Card Game

The Origins of the Blackjack Card Game

Games, such as everything throughout everyday life, have experienced their own development. Nobody knows for certain when and where blackjack was first played, nonetheless, many rounds of the past have comparative attributes to blackjack and can give us a smart thought of it’s follow since forever.


In France in the ahead of schedule to mid seventeenth century, a game called vingt-un or vingt-et-un was one of the initial twenty-one games. Similarly as in blackjack, the goal of this game was to get 21 without busting. At first, this game was not banked by the gambling clubs and was a private game. Players alternated as the sellers, banking the game. Whenever played in club, the gambling club would take a level of the vendor’s rewards.

Here are a portion of the standards of vingt-et-un

1. Just the seller could twofold

2. On the off chance that a vendor had 21 (Natural) players paid him triple

3. A player could wager on each round of Vingt Et Un

4. An Ace was considered 1 or 11

5. On the off chance that a player has a Natural, it is paid as 2:1

Student of history Rev. Ed. S. Taylor in “The History of Playing Cards said that vingt-et-un got famous in the mid eighteenth century and was played by notables, for example, Mademe Du Barry, a fancy woman of Louis XV and furthermore played by the Emperor Napoleon.


A forerunner to vingt-un, quinze was another French round of Spanish source. The objective of quinze was to arrive at 15. Once more, this game was not banked by the house, yet by the player who managed the cards. There were numerous similitudes to blackjack, yet 1 major contrast was that if a player busted with more than 15, he was not required to proclaim the bust. He could trust that the seller will get done with playing. The players that busted before the seller, didn’t lose their wagers.

There were a couple of perspectives to this game made it intriguing mentally. First the vendor didn’t need to play by house rules and second, the players didn’t need to proclaim a bust.
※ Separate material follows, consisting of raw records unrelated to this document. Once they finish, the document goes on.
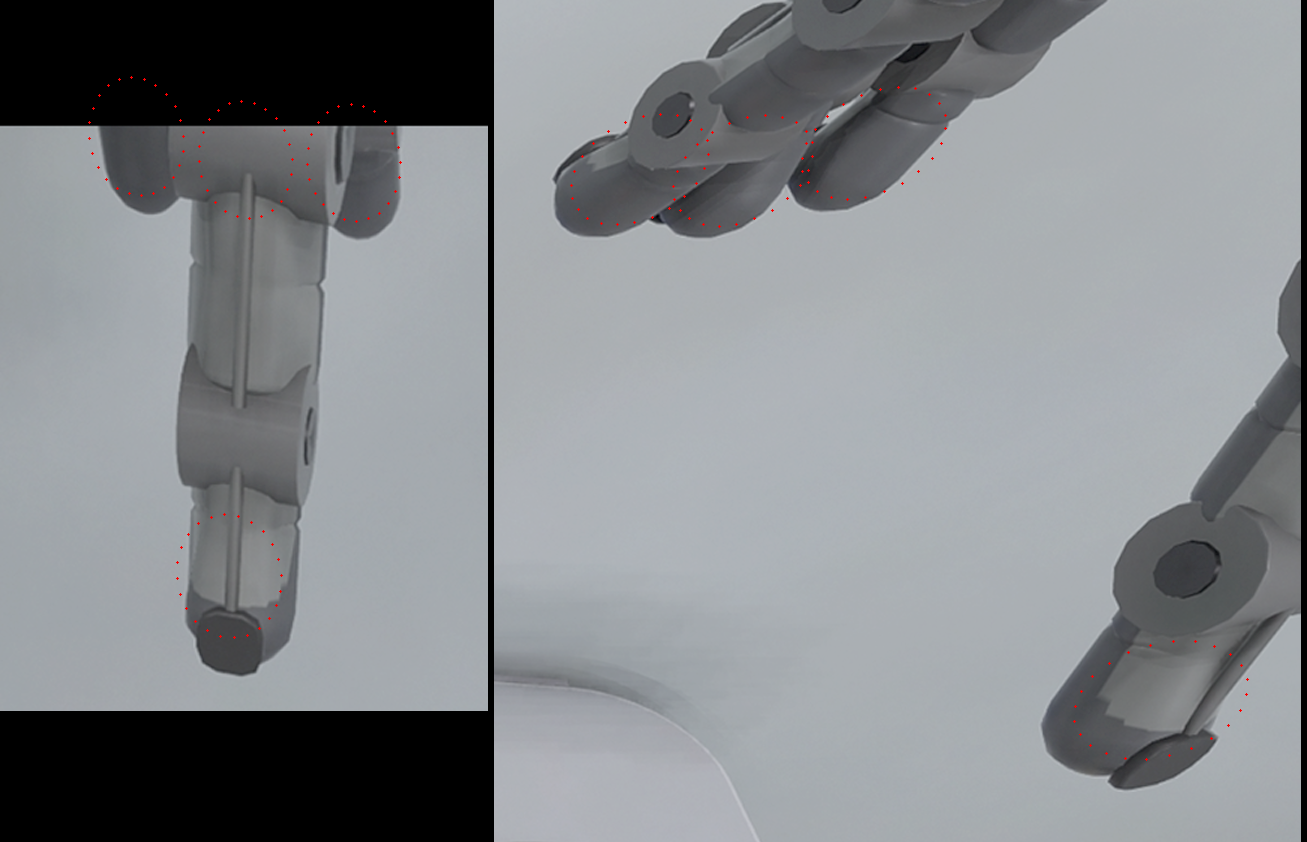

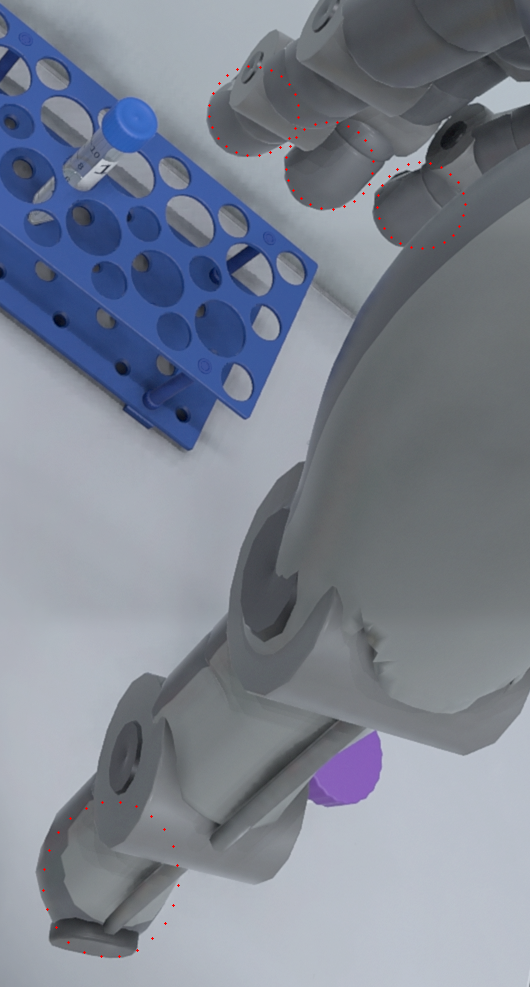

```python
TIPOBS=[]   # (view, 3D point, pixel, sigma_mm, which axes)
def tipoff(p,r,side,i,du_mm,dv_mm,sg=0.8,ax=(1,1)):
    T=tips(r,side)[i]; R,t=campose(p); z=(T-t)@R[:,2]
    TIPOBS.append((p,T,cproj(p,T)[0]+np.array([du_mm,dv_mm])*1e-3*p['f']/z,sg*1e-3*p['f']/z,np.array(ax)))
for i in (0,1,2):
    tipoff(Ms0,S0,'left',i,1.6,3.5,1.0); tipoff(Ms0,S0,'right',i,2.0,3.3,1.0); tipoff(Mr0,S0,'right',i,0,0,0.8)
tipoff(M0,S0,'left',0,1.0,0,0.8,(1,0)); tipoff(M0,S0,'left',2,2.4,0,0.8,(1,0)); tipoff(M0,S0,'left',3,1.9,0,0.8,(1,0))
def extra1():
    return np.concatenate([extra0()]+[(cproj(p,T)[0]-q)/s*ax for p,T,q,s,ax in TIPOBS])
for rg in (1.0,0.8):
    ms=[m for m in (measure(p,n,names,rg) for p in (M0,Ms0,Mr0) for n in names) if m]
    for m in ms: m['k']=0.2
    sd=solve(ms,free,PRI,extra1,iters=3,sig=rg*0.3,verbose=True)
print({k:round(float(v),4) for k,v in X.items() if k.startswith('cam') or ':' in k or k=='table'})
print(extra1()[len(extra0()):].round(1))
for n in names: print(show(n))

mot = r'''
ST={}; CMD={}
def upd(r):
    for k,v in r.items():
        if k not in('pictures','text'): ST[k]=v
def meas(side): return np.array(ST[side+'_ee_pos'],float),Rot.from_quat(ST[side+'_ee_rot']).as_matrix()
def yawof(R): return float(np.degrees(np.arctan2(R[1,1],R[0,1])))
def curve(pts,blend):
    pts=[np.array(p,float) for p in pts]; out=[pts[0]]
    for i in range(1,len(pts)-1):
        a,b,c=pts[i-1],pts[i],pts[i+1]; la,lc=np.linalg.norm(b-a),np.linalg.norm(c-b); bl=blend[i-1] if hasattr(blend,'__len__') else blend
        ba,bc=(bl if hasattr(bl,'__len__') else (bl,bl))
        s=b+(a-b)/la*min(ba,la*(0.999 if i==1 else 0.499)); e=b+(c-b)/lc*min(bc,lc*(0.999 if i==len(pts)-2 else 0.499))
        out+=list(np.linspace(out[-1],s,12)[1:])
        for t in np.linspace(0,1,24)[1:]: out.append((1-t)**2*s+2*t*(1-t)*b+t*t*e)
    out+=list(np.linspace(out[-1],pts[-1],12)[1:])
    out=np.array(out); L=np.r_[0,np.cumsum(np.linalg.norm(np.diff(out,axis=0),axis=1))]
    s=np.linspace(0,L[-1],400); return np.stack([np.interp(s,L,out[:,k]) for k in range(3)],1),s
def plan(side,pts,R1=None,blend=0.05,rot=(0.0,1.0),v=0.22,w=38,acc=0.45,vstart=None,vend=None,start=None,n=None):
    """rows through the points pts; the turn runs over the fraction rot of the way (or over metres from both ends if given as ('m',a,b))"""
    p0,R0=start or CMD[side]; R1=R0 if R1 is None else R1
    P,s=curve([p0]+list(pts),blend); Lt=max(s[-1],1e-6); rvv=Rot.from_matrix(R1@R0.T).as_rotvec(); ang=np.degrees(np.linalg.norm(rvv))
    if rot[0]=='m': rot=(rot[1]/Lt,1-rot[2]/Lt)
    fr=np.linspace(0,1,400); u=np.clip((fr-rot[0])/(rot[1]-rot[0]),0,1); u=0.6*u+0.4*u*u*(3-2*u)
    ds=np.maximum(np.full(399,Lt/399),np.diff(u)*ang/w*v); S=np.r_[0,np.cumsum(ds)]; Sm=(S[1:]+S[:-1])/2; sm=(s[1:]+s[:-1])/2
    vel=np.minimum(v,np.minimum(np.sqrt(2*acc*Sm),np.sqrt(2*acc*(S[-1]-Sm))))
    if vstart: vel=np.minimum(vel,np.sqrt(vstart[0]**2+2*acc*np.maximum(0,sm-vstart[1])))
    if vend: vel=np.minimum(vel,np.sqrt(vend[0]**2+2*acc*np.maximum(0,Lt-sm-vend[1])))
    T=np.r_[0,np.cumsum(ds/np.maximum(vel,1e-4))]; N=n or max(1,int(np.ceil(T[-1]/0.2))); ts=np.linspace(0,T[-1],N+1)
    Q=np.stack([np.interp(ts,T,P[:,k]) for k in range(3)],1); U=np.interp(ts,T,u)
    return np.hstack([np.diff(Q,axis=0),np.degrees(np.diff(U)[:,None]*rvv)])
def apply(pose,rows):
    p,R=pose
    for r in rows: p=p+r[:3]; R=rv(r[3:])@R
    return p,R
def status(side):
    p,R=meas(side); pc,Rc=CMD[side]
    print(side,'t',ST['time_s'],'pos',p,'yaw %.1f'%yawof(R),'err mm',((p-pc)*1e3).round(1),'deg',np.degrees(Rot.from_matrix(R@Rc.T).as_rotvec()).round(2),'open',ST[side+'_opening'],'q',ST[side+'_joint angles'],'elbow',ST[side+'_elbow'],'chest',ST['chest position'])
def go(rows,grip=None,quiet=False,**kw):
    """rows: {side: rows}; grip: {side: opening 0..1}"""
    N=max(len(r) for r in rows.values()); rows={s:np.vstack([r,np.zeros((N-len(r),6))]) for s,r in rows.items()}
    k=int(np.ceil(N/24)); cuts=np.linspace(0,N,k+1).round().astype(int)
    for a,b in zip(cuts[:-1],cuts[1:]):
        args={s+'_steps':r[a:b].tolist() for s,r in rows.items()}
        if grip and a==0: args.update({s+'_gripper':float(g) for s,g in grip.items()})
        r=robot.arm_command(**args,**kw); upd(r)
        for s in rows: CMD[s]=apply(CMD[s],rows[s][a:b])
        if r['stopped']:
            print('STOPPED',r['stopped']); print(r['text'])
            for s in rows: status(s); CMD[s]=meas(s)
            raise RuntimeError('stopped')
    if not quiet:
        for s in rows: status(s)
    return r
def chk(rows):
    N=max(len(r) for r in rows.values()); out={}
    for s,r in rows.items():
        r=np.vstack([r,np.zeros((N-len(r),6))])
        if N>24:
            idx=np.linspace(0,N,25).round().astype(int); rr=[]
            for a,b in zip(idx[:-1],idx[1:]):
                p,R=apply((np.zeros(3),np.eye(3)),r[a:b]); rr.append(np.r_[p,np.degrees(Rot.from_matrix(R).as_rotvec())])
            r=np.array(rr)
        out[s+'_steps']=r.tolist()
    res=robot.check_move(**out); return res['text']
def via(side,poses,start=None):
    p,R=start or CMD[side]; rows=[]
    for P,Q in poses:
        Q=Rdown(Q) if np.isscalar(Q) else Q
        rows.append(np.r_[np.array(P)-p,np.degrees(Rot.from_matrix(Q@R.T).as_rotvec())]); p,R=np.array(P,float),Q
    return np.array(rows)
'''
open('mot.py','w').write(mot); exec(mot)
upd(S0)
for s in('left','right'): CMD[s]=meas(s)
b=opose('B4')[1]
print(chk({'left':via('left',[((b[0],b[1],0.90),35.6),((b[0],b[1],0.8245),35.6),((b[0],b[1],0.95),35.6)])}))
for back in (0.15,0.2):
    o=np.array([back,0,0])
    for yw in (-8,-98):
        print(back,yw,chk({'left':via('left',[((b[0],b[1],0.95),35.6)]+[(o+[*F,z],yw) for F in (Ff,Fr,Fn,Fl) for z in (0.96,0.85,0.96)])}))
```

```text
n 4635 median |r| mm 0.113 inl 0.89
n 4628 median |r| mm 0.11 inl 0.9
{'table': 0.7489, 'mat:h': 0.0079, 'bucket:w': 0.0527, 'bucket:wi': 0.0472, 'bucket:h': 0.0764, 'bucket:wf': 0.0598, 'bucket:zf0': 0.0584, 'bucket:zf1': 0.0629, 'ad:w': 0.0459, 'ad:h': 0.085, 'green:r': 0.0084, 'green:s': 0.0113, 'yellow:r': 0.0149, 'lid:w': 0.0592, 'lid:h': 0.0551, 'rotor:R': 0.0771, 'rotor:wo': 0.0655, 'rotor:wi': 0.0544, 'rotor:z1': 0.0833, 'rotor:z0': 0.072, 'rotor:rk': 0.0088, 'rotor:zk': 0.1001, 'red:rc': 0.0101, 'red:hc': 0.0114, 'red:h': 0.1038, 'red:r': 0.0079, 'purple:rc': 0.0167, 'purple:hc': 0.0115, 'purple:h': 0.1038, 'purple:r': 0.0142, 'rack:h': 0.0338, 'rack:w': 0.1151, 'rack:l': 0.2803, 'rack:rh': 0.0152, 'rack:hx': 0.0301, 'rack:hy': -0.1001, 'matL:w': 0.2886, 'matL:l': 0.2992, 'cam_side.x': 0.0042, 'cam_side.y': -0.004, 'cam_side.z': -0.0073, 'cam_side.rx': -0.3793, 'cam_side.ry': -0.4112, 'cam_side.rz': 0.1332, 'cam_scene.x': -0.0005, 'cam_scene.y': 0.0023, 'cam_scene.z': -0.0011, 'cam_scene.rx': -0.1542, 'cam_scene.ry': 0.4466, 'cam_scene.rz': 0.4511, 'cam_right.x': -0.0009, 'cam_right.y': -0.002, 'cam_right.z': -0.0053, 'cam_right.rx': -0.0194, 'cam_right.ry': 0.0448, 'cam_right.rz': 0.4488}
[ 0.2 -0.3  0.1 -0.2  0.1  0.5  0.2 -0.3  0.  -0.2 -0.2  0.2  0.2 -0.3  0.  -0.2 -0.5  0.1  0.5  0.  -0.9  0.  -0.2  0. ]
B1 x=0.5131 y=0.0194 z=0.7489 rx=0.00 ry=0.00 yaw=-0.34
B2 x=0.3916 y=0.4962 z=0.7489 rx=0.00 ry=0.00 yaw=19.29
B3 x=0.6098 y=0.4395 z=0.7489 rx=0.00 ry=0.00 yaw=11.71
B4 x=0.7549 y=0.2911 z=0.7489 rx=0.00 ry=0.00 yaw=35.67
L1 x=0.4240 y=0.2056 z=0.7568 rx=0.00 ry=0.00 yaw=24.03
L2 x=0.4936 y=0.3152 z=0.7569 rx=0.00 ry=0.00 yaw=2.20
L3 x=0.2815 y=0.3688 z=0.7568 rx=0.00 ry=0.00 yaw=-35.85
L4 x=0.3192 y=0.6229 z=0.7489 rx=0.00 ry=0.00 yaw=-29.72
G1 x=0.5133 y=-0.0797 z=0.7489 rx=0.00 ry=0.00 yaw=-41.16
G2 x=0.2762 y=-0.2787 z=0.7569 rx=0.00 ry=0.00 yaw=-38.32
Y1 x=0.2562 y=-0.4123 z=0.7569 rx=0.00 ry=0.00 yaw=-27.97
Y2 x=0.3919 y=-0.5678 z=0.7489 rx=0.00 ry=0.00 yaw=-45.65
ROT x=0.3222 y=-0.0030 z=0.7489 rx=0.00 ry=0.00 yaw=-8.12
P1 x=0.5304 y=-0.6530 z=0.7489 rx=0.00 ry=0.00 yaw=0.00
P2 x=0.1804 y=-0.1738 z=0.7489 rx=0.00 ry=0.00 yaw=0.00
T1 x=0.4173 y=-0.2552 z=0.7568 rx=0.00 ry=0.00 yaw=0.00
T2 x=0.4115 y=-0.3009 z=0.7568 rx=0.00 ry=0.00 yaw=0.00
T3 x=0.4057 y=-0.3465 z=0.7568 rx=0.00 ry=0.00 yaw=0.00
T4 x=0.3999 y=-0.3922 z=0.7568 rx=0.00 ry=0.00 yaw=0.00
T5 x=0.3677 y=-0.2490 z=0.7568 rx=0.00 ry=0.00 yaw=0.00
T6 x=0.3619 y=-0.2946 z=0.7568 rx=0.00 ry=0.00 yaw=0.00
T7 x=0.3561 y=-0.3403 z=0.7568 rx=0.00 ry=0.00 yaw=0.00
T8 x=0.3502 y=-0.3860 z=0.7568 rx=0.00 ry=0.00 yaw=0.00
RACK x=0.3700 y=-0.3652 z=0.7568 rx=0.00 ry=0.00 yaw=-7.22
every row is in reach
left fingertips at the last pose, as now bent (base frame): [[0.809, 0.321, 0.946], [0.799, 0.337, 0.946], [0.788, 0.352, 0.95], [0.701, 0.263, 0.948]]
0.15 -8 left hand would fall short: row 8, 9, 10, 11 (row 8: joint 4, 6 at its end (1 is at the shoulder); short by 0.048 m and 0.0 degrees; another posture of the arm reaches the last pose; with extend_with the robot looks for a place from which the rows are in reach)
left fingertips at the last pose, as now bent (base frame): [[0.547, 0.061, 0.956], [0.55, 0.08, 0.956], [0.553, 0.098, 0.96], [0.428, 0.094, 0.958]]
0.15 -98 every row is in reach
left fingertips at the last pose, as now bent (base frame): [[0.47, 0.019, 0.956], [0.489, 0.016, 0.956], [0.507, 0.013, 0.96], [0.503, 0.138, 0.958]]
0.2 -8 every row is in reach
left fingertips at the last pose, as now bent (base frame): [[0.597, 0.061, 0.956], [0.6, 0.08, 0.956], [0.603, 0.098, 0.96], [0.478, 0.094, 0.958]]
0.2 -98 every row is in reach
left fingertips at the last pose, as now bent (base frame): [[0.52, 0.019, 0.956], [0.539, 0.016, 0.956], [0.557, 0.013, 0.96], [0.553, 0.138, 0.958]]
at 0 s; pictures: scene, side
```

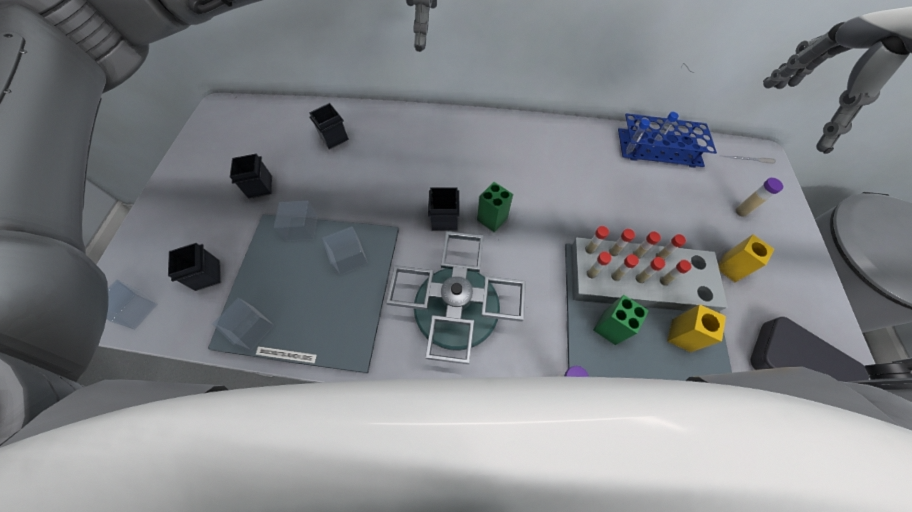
Therefore, it was regularly the situation that players would attempt to shroud a solid or powerless hand. Distinguished players were even known to wear covers to cover their feelings.

Sette e Mezzo

Sette e Mezzo or seven and a half, was an Italian game that was played in the seventeenth century. Like vingt-un and blackjack, the objective was to score 7 ½ without losing everything. This game was played with a 40 card deck, a deck where all 8’s, 9’s and 10’s were evacuated. In Spain and parts of Italy they regularly utilized a Latin-fit 40-card pack, with suits of Coins, Cups, Clubs and Swords.

This game was diverse to quinze in that players who busted before the vendor couldn’t keep their wagers. In that the vendor was not attached to play by house rules, some portion of the game again was mental where the players would attempt to fool the seller into making poor vital moves.

In Italy, it was mainstream to play this game during the Christmas time.

This is only a concise survey of the history going before Blackjack, the most well known game today. It has been played in some structure all through the past 4 centuries or more.